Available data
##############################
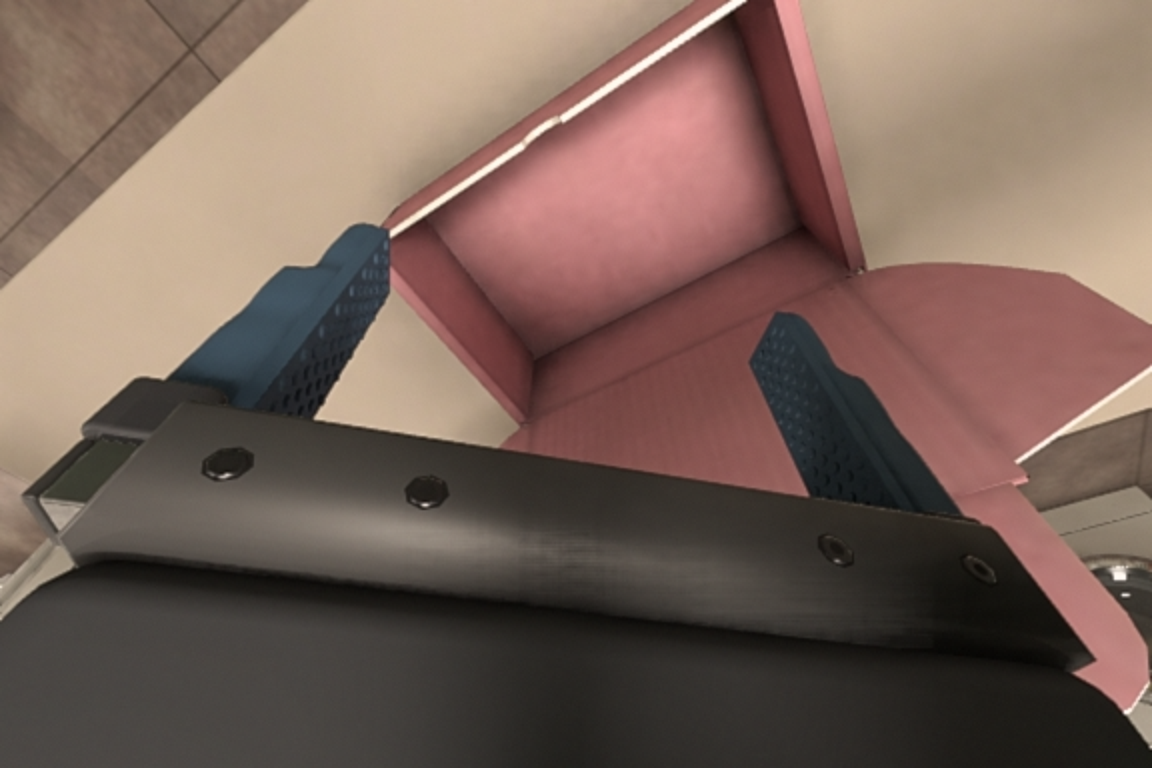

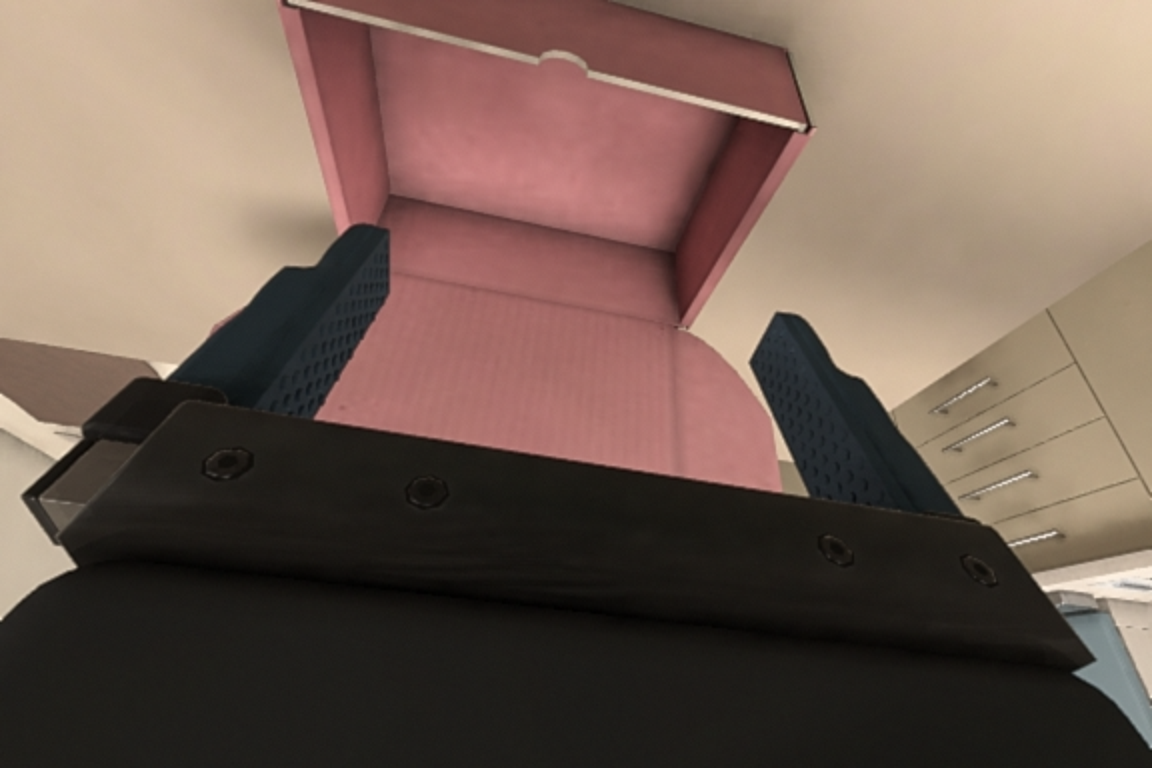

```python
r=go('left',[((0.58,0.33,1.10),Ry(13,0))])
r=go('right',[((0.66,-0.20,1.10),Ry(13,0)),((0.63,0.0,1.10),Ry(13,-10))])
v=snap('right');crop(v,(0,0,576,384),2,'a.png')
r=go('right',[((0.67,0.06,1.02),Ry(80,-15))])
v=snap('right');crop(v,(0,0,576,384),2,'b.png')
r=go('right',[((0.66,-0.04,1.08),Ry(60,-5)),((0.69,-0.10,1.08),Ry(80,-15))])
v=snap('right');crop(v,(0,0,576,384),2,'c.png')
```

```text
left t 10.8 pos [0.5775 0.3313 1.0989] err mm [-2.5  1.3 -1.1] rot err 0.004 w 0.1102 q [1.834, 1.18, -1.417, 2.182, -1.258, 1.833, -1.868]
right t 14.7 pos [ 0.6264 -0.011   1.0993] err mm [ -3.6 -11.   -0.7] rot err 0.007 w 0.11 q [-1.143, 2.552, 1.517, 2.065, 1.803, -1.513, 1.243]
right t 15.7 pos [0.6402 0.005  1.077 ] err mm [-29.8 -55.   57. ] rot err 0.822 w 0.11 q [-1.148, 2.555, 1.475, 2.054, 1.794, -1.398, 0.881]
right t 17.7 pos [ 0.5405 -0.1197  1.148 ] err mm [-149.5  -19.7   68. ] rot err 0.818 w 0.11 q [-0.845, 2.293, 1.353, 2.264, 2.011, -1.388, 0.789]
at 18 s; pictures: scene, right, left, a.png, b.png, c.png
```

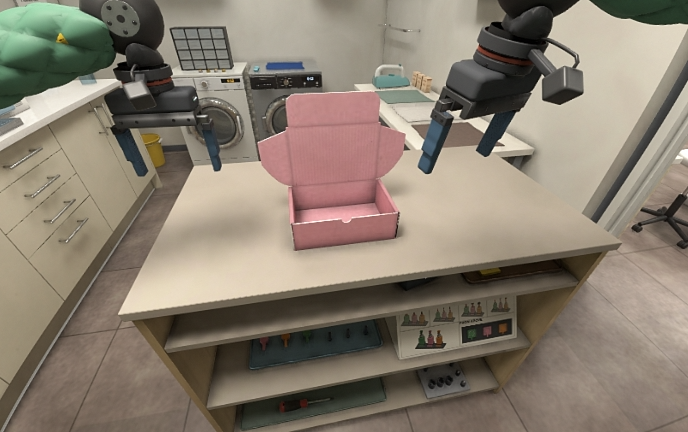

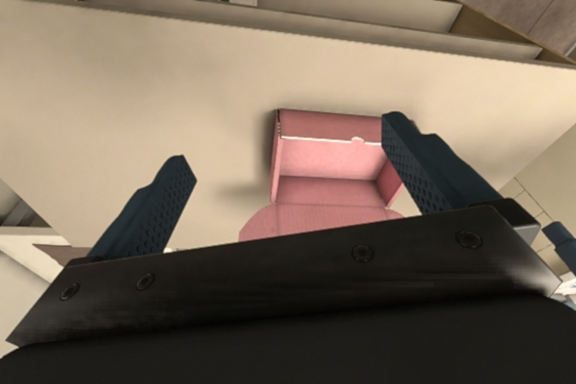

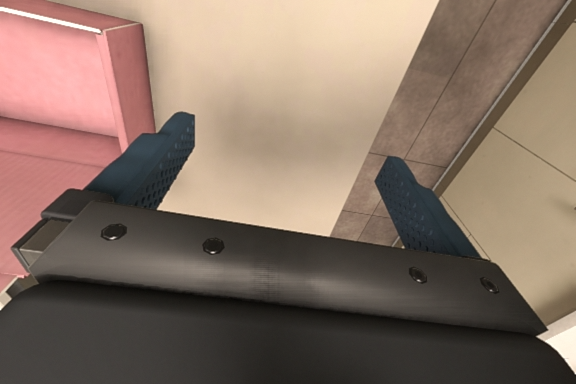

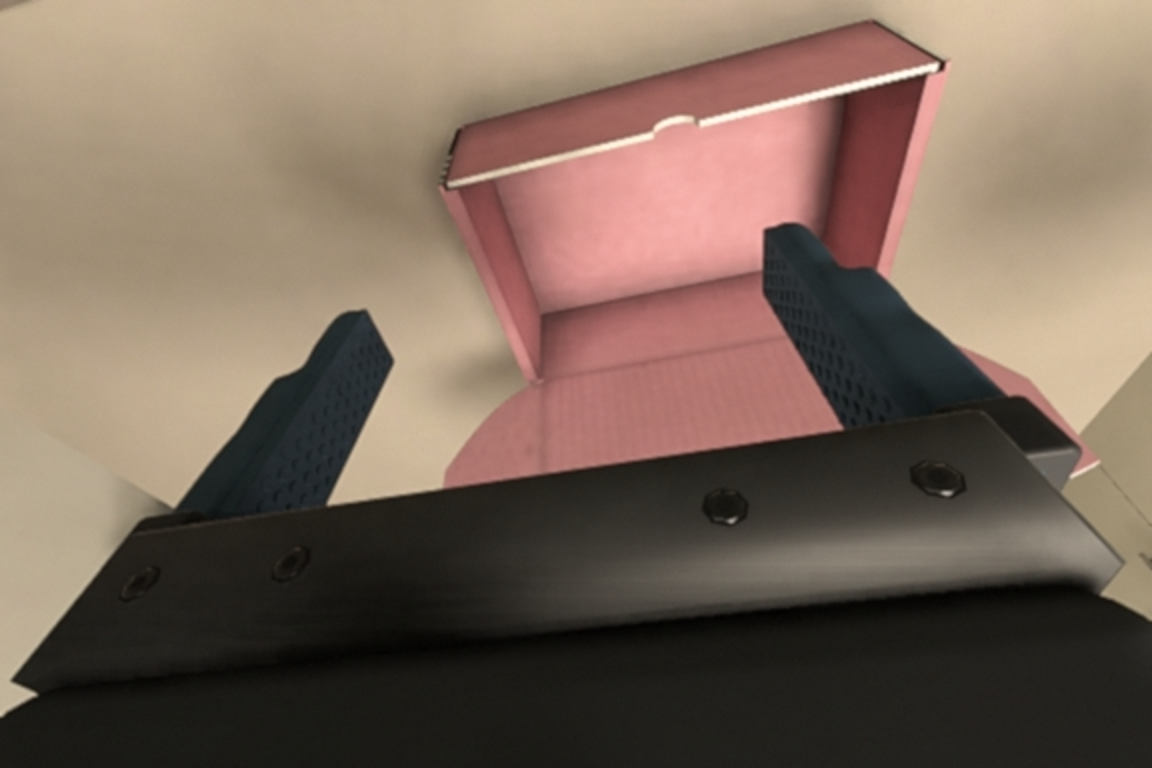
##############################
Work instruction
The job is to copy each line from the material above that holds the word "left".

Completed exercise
r=go('left',[((0.58,0.33,1.10),Ry(13,0))])
left t 10.8 pos [0.5775 0.3313 1.0989] err mm [-2.5  1.3 -1.1] rot err 0.004 w 0.1102 q [1.834, 1.18, -1.417, 2.182, -1.258, 1.833, -1.868]
at 18 s; pictures: scene, right, left, a.png, b.png, c.png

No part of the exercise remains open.